I am going to link this page from my first day of school post – its a great idea! I love that its a new take on the mystery boxes. I try to do something different for the first day each year. We are in a small school and the kids talk, so they always think they know whats going to happen. I love to mix it up!
Awesome! Thank you, I hope your kids enjoy it!
I’m a parent, not a teacher. My son is high functioning on the spectrum. He would absolutely die a thousand deaths and ask to switch classes if he had to socialize in this manner on day one. As most are aware, autistic students can take weeks or even months to feel comfortable and confident enough to speak in front of people and they can suffer from extreme anxiety if not allowed to progress socially at a slower pace.
My son has a 504 plan so if you attended his annual planning meeting, you’d know of his challenges in advance. How would you accommodate?
Hi there. Well, it first depends on how detailed the 504 plan is. I’ve seen some poorly written ones. I end up calling home usually and talking to parents to get a better idea of a students comfort level and anxiety triggers. Several students on the spectrum enjoyed the activity as is, while others had different needs. I’ve had students that I knew the noise of all the shaking and talking would be a problem so we did a slo-mo version of the activity where students could only tilt the containers, move in slo motion and talk in a whisper. Still others found the social aspect a challenge so I worked one on one with them, asking them to describe sounds and guess what was in the canister. Then I had them choose their own question or to tell me about their favorite thing and would a) have them introduce themselves and tell us about their favorite thing or b) ask if I could introduce them and tell the class their favorite thing. I had one student in particular that really opened up after I introduced him and told the class that he loved the Green Arrow tv show because he found out other students in the class loved the show too. I have to say no two accommodations are ever the same, it really depends on the kids. As a teacher, I can tell you that we truly appreciate parents that really give us lots of information about their students. I helps us give them the best experience possible!
Great idea! Teachers are such creative people. What would the world do without us?
Thank you for sharing. This a a great idea. I teach students in 2nd grade and I am going to do this activity with them. I can already imagine the comments and giggles. It is going to be a fun, energetic and noisy activity.
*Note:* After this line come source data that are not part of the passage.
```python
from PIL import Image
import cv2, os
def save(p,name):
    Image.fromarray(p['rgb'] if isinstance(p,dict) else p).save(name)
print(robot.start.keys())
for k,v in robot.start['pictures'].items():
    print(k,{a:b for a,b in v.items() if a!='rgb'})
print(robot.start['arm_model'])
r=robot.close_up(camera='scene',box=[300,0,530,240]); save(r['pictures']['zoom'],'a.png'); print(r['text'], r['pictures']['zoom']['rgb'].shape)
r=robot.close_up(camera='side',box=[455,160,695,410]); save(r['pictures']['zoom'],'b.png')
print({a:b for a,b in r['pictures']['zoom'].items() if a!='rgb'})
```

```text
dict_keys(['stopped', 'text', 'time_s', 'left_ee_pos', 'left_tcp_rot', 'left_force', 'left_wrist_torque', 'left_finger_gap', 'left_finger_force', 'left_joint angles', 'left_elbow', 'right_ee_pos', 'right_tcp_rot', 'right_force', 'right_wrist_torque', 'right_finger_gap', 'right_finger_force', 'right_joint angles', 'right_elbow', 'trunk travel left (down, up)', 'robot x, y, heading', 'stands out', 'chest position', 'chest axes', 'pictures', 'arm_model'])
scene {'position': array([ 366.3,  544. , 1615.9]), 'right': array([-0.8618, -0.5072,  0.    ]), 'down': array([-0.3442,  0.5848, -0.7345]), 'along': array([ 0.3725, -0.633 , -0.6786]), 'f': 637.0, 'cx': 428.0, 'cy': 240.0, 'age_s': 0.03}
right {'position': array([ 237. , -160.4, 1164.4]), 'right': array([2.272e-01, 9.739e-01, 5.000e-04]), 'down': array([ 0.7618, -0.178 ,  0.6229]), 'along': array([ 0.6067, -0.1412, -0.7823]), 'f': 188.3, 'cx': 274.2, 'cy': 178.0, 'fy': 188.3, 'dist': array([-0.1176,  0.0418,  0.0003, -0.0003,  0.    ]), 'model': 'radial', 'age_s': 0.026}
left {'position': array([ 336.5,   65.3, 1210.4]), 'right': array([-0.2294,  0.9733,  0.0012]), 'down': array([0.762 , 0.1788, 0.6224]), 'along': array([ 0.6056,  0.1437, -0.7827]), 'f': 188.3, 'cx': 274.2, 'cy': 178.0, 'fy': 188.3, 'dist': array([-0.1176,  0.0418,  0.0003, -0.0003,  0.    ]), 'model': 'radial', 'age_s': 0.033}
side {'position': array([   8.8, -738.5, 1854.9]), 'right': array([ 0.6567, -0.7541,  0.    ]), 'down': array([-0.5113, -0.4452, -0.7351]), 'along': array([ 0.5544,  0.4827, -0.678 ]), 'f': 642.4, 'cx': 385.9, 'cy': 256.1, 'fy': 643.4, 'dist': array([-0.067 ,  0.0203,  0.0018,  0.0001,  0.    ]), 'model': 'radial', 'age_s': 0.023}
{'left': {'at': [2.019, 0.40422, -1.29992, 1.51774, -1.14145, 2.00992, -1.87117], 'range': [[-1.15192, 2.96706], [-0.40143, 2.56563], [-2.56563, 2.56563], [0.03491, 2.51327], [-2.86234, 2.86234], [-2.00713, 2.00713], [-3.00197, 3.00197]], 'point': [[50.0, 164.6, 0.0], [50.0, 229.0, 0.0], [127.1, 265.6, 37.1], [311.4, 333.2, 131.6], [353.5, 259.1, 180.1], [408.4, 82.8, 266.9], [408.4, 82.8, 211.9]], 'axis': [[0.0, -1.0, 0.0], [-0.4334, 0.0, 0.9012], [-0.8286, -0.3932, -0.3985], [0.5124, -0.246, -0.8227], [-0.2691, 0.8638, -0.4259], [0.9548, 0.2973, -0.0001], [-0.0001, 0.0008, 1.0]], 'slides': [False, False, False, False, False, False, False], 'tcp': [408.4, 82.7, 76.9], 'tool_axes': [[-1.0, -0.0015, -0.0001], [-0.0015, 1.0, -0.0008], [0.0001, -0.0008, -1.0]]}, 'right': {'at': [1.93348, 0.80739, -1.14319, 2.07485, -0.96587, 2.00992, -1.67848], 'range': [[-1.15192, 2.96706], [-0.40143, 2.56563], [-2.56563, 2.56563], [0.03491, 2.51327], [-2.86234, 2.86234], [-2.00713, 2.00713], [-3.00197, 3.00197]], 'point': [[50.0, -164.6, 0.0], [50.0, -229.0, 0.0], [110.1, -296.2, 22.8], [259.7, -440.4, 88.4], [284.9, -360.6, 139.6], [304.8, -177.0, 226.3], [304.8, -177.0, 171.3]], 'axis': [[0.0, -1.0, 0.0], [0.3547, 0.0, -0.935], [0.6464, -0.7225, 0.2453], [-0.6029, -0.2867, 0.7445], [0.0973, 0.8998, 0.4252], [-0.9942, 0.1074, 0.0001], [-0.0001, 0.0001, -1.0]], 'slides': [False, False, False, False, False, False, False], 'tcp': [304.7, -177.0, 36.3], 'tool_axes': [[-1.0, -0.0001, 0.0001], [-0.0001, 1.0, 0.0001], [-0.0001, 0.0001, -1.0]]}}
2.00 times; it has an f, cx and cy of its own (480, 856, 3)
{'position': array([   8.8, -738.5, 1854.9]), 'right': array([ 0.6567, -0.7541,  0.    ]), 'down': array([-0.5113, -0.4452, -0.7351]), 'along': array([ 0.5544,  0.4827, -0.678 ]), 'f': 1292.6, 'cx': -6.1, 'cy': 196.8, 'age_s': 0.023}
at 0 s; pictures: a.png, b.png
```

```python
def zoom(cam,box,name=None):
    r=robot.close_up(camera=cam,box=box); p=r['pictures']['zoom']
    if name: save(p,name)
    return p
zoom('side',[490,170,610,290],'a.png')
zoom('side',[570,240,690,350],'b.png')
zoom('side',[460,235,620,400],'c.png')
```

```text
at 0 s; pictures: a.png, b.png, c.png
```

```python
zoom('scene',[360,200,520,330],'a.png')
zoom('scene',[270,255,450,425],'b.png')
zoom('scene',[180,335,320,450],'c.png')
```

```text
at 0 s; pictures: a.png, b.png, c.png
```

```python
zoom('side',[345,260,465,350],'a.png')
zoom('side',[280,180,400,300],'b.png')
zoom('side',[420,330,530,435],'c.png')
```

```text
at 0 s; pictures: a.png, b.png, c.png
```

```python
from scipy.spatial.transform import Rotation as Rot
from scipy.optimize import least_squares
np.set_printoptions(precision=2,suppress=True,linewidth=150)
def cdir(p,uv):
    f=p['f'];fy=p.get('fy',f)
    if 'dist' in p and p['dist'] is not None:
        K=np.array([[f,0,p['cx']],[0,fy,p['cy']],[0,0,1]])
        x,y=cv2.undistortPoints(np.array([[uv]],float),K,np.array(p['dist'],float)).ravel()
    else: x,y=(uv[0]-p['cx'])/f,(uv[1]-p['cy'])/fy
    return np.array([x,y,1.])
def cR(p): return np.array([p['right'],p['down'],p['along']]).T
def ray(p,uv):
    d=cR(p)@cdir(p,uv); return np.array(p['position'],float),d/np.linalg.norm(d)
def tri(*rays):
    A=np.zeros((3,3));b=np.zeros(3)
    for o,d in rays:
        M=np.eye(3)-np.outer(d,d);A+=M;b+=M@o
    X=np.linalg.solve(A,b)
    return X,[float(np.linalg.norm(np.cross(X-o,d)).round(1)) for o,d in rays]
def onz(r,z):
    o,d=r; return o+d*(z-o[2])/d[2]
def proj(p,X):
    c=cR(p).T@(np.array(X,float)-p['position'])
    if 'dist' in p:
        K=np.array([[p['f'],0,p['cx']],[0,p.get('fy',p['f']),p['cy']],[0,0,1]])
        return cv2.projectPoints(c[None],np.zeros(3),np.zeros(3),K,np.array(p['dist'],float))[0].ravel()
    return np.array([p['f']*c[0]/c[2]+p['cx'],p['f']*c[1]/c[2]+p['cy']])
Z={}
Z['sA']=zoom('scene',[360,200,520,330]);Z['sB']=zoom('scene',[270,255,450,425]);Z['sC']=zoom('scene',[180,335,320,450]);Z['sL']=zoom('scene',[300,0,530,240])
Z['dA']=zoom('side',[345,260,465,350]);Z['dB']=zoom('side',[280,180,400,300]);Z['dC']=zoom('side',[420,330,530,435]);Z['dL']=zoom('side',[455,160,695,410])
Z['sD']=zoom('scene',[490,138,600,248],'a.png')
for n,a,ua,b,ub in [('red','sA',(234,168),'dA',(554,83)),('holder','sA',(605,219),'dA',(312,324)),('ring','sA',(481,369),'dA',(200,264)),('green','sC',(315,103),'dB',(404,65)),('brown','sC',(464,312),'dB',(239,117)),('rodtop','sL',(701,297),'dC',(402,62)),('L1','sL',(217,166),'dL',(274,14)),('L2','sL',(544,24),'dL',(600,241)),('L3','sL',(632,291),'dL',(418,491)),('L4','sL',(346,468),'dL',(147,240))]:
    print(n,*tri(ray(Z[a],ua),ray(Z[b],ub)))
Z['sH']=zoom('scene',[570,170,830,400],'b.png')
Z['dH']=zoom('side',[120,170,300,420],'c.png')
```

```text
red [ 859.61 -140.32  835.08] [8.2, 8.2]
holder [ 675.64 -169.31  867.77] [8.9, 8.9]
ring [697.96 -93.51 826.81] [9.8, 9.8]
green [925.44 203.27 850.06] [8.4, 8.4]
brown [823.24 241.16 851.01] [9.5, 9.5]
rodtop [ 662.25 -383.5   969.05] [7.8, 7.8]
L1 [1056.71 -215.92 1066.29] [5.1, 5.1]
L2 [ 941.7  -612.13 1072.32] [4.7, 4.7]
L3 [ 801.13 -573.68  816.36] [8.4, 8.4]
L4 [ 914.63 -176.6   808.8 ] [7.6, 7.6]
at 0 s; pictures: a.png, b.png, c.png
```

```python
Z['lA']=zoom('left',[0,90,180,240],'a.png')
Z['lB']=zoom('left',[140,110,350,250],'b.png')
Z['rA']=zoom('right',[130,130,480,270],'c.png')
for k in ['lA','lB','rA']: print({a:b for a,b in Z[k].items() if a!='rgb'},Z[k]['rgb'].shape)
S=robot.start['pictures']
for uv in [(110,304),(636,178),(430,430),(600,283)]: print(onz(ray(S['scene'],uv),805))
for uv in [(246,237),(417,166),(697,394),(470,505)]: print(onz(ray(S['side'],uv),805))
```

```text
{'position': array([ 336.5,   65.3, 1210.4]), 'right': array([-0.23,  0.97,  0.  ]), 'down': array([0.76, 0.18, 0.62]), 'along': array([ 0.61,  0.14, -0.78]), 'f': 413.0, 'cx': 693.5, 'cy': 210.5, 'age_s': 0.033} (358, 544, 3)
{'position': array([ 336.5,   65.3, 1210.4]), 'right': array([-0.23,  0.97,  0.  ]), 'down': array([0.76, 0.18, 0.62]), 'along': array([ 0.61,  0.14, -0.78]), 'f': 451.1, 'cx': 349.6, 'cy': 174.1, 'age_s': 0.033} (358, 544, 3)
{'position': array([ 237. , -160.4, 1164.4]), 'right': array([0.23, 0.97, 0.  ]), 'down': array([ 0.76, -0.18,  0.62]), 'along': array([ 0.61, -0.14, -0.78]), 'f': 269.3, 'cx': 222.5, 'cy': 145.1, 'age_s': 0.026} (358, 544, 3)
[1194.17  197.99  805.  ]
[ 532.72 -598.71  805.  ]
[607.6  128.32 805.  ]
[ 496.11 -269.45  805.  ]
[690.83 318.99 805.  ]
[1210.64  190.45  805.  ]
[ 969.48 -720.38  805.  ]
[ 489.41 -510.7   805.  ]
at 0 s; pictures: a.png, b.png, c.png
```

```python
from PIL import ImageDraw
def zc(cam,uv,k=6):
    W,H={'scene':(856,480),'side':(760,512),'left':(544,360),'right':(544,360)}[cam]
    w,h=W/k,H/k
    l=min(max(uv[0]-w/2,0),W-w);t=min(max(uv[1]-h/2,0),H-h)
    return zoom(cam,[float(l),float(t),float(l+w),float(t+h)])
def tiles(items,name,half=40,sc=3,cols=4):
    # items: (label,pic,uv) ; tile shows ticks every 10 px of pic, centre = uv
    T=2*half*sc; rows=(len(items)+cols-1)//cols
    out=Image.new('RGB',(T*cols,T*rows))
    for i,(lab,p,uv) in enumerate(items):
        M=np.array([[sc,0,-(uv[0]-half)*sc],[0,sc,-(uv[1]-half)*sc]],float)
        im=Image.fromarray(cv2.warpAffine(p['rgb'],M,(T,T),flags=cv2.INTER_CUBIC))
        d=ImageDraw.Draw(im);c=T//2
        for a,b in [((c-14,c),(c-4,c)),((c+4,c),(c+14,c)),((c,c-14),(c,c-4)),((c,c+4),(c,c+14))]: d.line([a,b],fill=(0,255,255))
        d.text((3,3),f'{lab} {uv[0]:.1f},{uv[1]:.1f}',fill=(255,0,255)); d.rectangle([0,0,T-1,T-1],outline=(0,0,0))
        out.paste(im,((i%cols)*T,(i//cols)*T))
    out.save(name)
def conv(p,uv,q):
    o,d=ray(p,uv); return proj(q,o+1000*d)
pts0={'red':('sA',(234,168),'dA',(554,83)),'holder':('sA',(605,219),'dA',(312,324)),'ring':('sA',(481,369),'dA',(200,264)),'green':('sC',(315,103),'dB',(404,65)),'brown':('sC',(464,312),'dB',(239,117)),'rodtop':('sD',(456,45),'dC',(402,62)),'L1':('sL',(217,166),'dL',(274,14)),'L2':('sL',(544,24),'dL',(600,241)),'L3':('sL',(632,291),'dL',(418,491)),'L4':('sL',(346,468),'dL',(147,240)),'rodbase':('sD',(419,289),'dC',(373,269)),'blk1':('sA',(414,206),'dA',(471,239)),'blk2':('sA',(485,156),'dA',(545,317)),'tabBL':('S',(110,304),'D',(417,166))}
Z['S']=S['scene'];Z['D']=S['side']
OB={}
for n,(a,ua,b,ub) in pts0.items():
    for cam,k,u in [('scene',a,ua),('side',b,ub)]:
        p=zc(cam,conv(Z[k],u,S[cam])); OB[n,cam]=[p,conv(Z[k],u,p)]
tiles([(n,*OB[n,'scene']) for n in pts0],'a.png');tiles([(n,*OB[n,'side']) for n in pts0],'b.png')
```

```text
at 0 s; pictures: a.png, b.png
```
They will love it!
While I do like the activity, and will likely use it this year. The most inspiring thing to me is your comment about why you left teaching. The honesty you share somehow helps me feel more positive about my new year coming up. Administration likes to hide the truth about all of the new things they are adding to our plates, every year.
I have a colleague that out of frustration simply mentioned in an “important” department meeting that his students won’t do their work, etc. and how they need to take on responsibility. The Assist Super (who doesn’t know what he is talking about) blew up saying that we are responsible for their success, basically, everything is our problem. This was AM before school even started. I said a couple of things in his defense, but I think all of us wanted so bad to walk out the door.
Things aren’t always that negative – when you focus on your room, and the creativity of your work, those moments slowly fade.
Good job on your blog.
You could also use medicine bottles. You could either paint the bottles or wrap the paper question on the outside to cover the whole bottle. I have a bajillion pill bottles I’ve been saving trying to figure out what to do with them. Thanks for the inspiration!
Yes! What a good idea! These days it may be easier to find those than it is to find film canisters!